A New Elevator: The Nuts and Bolts
By TERI KARUSH ROGERS
Published: November 21, 2008
UNDER a new city building code taking effect next year, elevators will undergo far more stringent inspections than in the past. Now is a good time for buildings with older elevators to consider modernizing.
An elevator’s useful life is 20 to 25 years. Typically, the first step in the updating process is to hire an elevator consultant to evaluate its condition, write the plans and specifications, analyze bids and manage the project.
In a six-story building, a standard elevator modernization (frequently involving replacement of the cab rather than remodeling it) costs about $100,000, including consultant fees, said Joseph Caracappa, an elevator consultant who is the vice president of the Sierra Consulting Group in Manhasset, L.I.
A project in a 6- to 12-story building generally costs around $125,000, while anything taller will require roughly $150,000 to $175,000.

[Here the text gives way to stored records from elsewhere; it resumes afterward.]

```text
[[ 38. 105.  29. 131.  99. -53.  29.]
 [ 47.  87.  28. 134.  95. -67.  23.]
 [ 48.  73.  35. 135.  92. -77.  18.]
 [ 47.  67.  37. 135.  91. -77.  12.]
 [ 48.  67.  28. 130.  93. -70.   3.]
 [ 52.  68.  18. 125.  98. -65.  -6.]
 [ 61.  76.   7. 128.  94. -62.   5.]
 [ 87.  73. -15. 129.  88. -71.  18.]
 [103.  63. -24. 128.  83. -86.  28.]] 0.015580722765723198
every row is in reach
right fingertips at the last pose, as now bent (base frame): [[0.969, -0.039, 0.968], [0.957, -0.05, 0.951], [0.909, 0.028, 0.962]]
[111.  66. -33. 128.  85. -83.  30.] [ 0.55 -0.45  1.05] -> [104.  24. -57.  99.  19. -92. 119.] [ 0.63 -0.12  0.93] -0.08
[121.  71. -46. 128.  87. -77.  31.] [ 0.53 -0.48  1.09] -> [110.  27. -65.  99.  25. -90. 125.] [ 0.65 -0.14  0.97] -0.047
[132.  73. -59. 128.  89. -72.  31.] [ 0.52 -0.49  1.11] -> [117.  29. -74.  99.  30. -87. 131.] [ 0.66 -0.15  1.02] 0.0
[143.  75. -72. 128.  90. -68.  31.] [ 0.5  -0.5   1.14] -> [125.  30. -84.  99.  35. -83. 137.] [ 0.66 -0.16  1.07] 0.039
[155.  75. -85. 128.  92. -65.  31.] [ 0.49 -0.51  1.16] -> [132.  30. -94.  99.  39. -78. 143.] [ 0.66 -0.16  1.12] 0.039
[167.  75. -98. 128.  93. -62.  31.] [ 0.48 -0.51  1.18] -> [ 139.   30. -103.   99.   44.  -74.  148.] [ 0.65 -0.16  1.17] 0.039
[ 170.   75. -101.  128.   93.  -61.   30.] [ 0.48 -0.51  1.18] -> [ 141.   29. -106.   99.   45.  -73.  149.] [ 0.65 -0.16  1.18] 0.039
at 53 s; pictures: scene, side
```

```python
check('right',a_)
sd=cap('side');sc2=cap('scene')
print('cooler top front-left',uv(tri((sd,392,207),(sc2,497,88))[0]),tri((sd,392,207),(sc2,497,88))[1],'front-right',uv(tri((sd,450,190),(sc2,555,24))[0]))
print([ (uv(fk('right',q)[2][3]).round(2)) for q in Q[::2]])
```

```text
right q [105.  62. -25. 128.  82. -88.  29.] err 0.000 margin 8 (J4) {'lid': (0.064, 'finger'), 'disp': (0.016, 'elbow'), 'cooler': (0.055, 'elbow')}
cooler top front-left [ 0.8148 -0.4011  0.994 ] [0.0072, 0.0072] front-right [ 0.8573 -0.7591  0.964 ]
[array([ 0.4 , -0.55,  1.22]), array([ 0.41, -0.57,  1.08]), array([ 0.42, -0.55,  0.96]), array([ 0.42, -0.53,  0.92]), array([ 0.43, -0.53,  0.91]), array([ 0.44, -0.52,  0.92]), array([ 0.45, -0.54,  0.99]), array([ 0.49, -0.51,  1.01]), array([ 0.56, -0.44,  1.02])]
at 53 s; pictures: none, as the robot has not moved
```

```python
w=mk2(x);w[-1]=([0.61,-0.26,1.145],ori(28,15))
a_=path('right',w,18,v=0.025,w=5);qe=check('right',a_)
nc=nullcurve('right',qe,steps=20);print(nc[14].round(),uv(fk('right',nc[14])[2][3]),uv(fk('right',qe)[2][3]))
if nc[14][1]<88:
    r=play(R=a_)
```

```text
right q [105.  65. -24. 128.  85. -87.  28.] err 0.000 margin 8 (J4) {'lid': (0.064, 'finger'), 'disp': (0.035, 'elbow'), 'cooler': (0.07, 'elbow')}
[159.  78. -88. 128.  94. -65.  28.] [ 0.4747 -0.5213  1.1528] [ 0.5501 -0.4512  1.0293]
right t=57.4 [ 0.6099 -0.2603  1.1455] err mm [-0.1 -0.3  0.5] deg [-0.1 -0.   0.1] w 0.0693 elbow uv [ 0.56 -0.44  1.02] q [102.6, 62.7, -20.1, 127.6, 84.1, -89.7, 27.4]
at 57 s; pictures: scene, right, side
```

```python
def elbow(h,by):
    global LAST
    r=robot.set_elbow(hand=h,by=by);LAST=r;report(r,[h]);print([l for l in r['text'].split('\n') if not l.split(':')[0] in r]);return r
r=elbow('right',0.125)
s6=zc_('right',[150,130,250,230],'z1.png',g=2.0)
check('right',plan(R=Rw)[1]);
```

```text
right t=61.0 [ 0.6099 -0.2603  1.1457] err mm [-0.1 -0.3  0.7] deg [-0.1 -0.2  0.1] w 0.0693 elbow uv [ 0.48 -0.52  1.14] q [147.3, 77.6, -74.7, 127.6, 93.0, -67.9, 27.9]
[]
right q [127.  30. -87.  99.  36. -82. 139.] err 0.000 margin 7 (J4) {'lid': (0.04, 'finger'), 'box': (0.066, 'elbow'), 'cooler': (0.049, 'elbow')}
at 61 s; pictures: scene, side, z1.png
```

Mr. Caracappa, who consulted on my building’s project, said that these figures assume that some components won’t need changing. Our 89-year-old drum-hoisted elevator, being well past its sell-by date, needed everything, which is why our job cost substantially more. Also, we spent about $20,000 on the interior finishes, on the higher side of a range from $7,500 to $30,000.
Many buildings prefer summer work, when residents are often away at least part of the time. The typical lead time is six months from the hiring of a consultant to the day the job begins.
Projects take from 8 to 12 weeks, Mr. Caracappa said, depending on the height of the building, the components being retained, and the desired aesthetics.
Buildings with a single elevator — “the worst-case scenario,” Mr. Caracappa said — often insist that the contractor pay a penalty of $500 to $1,000 for every day behind schedule. But buildings may also give a bonus for early completion. Overtime can get the job done faster. (We paid $4,000 to $5,000 for every week trimmed.)
Owners and boards have no obligation to find alternate housing for inconvenienced or disabled residents, said Steven R. Wagner, a real estate lawyer at Wagner Davis in Manhattan. But they must make “reasonable accommodations.”
“Part of the consideration of whether something is reasonable is the cost,” Mr. Wagner said. “Others include the duration of the work, the options available to the residents and landlord, and the effect the accommodation may have on other residents.”
Speaking from personal experience, I strongly advise single-elevator buildings not to economize on porter service. Arrange for daily coverage from early morning to late evening, with deference paid to the needs of residents of higher floors, the physically challenged and those with young children.